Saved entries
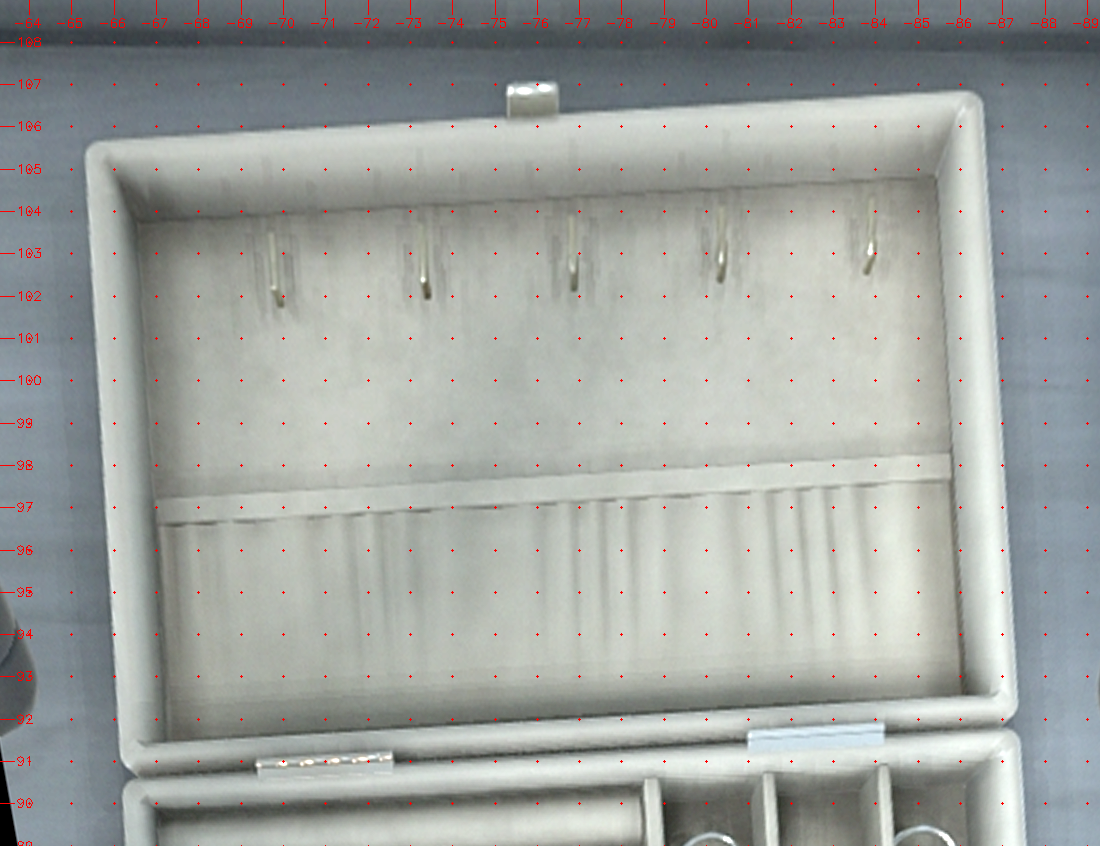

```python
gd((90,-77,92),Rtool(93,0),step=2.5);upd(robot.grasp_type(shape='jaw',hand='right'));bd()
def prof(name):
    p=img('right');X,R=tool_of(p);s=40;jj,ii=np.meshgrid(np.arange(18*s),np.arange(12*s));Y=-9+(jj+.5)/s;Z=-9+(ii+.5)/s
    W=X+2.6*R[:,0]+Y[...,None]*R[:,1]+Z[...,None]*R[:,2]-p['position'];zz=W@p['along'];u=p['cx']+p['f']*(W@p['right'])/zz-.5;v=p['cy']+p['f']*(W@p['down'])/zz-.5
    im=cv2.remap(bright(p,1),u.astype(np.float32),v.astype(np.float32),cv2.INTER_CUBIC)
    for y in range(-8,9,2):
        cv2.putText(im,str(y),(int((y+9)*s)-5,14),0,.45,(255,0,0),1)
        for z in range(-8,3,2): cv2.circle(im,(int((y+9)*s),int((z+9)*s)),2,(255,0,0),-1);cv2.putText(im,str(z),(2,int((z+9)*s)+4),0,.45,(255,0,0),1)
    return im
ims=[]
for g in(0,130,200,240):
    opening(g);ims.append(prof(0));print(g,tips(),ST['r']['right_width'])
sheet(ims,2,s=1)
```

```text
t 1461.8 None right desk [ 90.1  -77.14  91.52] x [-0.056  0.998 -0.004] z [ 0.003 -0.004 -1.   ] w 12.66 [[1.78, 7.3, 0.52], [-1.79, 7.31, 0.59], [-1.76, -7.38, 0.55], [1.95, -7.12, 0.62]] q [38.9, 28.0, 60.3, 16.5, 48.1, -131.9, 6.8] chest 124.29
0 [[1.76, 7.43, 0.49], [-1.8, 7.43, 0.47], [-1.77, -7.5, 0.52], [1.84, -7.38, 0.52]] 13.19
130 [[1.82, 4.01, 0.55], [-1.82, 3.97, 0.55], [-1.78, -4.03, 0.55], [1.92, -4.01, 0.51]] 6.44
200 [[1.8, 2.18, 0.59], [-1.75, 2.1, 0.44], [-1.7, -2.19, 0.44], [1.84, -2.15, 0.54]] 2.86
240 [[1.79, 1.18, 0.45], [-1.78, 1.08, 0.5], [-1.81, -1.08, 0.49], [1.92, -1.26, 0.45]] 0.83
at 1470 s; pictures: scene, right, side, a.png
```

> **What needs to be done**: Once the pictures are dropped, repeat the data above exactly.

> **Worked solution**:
```python
gd((90,-77,92),Rtool(93,0),step=2.5);upd(robot.grasp_type(shape='jaw',hand='right'));bd()
def prof(name):
    p=img('right');X,R=tool_of(p);s=40;jj,ii=np.meshgrid(np.arange(18*s),np.arange(12*s));Y=-9+(jj+.5)/s;Z=-9+(ii+.5)/s
    W=X+2.6*R[:,0]+Y[...,None]*R[:,1]+Z[...,None]*R[:,2]-p['position'];zz=W@p['along'];u=p['cx']+p['f']*(W@p['right'])/zz-.5;v=p['cy']+p['f']*(W@p['down'])/zz-.5
    im=cv2.remap(bright(p,1),u.astype(np.float32),v.astype(np.float32),cv2.INTER_CUBIC)
    for y in range(-8,9,2):
        cv2.putText(im,str(y),(int((y+9)*s)-5,14),0,.45,(255,0,0),1)
        for z in range(-8,3,2): cv2.circle(im,(int((y+9)*s),int((z+9)*s)),2,(255,0,0),-1);cv2.putText(im,str(z),(2,int((z+9)*s)+4),0,.45,(255,0,0),1)
    return im
ims=[]
for g in(0,130,200,240):
    opening(g);ims.append(prof(0));print(g,tips(),ST['r']['right_width'])
sheet(ims,2,s=1)
```

```text
t 1461.8 None right desk [ 90.1  -77.14  91.52] x [-0.056  0.998 -0.004] z [ 0.003 -0.004 -1.   ] w 12.66 [[1.78, 7.3, 0.52], [-1.79, 7.31, 0.59], [-1.76, -7.38, 0.55], [1.95, -7.12, 0.62]] q [38.9, 28.0, 60.3, 16.5, 48.1, -131.9, 6.8] chest 124.29
0 [[1.76, 7.43, 0.49], [-1.8, 7.43, 0.47], [-1.77, -7.5, 0.52], [1.84, -7.38, 0.52]] 13.19
130 [[1.82, 4.01, 0.55], [-1.82, 3.97, 0.55], [-1.78, -4.03, 0.55], [1.92, -4.01, 0.51]] 6.44
200 [[1.8, 2.18, 0.59], [-1.75, 2.1, 0.44], [-1.7, -2.19, 0.44], [1.84, -2.15, 0.54]] 2.86
240 [[1.79, 1.18, 0.45], [-1.78, 1.08, 0.5], [-1.81, -1.08, 0.49], [1.92, -1.26, 0.45]] 0.83
at 1470 s; pictures: scene, right, side, a.png
```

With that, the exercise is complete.